Утром Тугаров сказал Степану:
— Такие гимнасты бывают: мускулы развиты, а ни разу в жизни не работали — все гирями да приседаниями в себе развили. Я люблю сильных с мускулами от работы, а не от гимнастики. Народник, фразер, болтун. Слова, слова, слова...
— Какие же слова! Я не согласен, — сказал Степан. — Человек в каторгу пошел и здесь первый выступает против начальства, не боится, словно лев, никого, два раза один за всех отвечал. Били, в кандалы заковывали — он даже не моргнул. Какие же это слова?

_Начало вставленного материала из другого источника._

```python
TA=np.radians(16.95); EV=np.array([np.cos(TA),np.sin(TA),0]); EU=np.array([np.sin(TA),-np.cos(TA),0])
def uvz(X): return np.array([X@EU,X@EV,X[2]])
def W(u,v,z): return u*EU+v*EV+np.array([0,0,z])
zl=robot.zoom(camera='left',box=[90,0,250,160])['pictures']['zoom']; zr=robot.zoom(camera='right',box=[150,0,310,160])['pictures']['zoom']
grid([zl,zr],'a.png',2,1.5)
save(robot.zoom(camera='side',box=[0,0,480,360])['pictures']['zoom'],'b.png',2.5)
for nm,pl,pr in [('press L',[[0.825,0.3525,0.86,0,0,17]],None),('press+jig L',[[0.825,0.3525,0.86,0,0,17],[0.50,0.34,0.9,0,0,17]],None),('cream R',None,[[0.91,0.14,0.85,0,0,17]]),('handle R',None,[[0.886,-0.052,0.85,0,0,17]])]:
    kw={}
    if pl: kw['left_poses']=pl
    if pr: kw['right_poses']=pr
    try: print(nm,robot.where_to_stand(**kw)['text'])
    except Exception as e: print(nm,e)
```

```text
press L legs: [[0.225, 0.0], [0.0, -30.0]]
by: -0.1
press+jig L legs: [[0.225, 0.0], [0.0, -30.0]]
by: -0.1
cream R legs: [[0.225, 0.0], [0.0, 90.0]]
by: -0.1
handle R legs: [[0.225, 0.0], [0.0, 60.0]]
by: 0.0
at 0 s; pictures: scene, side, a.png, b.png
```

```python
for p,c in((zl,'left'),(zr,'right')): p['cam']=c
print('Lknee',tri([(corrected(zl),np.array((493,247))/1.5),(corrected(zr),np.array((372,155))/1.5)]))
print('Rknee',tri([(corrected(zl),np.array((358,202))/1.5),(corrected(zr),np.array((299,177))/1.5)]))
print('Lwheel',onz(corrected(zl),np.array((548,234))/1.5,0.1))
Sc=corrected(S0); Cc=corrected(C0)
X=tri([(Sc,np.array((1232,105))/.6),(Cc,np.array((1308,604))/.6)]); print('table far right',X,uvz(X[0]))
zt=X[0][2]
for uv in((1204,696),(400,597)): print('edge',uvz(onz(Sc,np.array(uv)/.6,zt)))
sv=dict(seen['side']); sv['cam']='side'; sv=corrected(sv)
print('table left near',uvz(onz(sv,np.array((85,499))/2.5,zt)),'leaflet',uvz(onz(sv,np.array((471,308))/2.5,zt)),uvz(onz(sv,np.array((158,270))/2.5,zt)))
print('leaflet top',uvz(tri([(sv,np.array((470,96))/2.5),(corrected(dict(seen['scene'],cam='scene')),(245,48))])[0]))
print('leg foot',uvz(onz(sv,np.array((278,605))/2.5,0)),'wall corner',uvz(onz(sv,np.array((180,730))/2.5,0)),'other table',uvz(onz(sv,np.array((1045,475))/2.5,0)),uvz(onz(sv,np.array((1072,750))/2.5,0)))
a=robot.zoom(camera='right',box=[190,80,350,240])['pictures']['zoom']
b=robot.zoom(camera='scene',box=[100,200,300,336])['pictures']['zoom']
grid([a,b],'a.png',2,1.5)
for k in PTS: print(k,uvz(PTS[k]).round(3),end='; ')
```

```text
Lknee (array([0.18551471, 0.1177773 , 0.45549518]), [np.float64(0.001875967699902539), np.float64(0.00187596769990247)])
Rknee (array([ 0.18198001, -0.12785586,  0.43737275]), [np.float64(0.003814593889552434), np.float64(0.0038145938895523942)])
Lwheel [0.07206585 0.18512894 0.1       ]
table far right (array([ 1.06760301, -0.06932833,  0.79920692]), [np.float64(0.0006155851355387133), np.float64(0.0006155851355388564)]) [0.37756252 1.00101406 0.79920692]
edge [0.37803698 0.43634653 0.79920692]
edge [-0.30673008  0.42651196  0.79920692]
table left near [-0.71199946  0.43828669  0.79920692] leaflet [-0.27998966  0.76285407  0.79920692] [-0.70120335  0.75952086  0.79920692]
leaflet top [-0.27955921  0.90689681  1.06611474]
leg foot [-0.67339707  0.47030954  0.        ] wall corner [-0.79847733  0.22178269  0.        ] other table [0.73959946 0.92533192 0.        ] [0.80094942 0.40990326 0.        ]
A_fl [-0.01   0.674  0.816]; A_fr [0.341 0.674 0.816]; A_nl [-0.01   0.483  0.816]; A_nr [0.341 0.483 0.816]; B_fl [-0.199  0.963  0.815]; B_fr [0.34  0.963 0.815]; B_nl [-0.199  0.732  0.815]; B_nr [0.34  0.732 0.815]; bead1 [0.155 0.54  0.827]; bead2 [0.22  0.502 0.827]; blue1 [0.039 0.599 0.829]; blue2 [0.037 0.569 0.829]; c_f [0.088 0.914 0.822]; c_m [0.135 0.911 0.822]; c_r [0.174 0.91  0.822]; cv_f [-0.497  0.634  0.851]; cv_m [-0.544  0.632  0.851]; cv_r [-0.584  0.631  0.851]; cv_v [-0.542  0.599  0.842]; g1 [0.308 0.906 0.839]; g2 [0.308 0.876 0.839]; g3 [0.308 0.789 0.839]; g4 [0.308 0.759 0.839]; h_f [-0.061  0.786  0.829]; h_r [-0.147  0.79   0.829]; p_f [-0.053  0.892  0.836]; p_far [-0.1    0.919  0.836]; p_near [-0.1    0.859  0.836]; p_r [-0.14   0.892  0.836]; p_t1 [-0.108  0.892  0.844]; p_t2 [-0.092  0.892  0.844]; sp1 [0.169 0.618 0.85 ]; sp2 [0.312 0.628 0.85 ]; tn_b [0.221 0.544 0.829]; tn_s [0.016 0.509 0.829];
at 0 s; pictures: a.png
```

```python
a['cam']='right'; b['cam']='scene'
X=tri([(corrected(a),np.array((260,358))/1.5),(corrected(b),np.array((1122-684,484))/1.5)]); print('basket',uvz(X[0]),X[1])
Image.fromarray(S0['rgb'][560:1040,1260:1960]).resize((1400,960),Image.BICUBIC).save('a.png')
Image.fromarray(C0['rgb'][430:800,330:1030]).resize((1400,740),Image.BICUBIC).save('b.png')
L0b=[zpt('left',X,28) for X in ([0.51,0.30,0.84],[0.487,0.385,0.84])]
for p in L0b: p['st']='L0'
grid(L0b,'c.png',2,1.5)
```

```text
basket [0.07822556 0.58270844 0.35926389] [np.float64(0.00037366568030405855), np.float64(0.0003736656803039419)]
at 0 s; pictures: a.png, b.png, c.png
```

— Это все гимнастика, запоздалый народоволец, интеллигентик, чуждый мне, не люблю я таких, — ответил ему Тугаров.
Степан не стал с ним дальше спорить; он замечал, что Тугаров об очень многих людях говорил: «Не люблю я таких» либо: «Ох, подозрителен этот субъект».
Эта черта не раздражала, ибо Тугаров плохо относился к людям, ему лично не причинившим никакого зла, а часто и к таким, которые были к нему хорошо расположены.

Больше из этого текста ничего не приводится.